Hope, for Bloch, is never passive. It is a cognitive-practical stance. A way of noticing real potentials in the world. The world is not finished. Nature and history are full of tendencies and possibilities that haven’t reached their fuller expression. Bloch calls this the “Noch-Nicht” or the not yet.
Hope is ontological. The world itself is unfinished. Things are what they are and also what they might become.
Hope is cognitive. It is not blind faith but a kind of knowledge. A sensitivity to real openings and trajectories that are already present in art, in social life and in our everyday experiences.
Hope is practical and political. It demands action. Bloch saw it as inseparable from efforts to create a more human world grounded in dignity, freedom and solidarity.

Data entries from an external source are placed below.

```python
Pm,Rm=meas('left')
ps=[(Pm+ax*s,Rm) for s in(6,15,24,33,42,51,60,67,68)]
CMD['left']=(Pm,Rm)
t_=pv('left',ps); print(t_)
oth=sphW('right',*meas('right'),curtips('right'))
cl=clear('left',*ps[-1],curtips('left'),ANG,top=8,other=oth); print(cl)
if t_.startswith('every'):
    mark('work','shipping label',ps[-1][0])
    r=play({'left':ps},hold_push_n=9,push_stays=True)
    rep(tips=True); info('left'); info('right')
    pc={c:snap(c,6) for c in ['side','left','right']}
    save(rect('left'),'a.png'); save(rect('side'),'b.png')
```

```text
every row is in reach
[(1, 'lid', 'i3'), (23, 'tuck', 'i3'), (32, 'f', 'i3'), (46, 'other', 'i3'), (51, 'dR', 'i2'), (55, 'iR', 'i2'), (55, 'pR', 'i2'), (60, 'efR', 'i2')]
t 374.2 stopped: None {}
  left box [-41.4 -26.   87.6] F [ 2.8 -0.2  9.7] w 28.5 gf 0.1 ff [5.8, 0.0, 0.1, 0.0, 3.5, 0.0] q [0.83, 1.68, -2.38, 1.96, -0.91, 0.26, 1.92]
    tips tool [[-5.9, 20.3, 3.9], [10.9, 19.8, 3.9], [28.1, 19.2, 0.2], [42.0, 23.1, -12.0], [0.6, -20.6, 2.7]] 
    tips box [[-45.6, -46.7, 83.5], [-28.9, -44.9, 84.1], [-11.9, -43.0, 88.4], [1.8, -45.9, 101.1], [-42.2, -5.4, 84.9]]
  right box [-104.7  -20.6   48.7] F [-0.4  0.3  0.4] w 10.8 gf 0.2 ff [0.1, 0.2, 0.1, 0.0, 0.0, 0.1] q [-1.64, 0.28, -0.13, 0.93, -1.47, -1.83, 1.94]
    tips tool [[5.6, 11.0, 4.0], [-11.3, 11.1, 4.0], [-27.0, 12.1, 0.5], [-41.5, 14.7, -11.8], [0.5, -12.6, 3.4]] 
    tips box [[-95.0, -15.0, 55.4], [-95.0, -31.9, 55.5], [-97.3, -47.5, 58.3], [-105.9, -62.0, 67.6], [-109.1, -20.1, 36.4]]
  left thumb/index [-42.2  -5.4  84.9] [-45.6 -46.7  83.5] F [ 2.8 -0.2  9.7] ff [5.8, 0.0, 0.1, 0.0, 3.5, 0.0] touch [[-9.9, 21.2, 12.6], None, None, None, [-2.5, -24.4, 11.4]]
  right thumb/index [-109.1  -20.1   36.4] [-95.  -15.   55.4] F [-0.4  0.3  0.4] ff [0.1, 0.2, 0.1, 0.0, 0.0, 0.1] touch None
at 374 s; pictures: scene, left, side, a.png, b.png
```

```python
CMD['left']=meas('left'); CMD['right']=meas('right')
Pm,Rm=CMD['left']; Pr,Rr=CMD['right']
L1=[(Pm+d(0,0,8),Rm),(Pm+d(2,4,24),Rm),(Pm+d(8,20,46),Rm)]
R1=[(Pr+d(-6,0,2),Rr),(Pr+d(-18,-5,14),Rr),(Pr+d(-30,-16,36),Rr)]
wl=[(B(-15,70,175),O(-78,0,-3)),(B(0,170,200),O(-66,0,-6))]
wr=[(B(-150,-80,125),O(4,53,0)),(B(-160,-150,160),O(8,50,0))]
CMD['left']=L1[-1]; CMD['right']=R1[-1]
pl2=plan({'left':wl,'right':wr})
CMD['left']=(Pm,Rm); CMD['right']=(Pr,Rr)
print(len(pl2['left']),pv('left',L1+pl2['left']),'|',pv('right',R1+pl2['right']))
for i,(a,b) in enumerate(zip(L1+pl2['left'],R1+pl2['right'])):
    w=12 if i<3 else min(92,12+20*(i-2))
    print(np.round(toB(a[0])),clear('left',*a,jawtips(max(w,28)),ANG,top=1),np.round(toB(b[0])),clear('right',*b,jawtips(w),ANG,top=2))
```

Put more simply, hope is a way of understanding that the present is not complete. There are potentials within existence that have not yet been realised. Bloch uses not yet in many senses. Not actual now. Actual but not yet fully determined. Still not. Expected but unrealised. Conceivable now but not yet possible. Present in a problematic way but still to come in its realisation.
Hope is the consciousness of these not yet forms. It is the refusal to accept the present as the limit of what reality can be, paired with the responsibility to discern which possibilities are genuine and which are fantasies detached from how the world actually works.
So maybe that quiet sense that something in your life or in the world is missing is not a sign that something has gone wrong. Maybe it is the faint signal of the not yet. A reminder that the present is not finished with you and you are not finished with it either.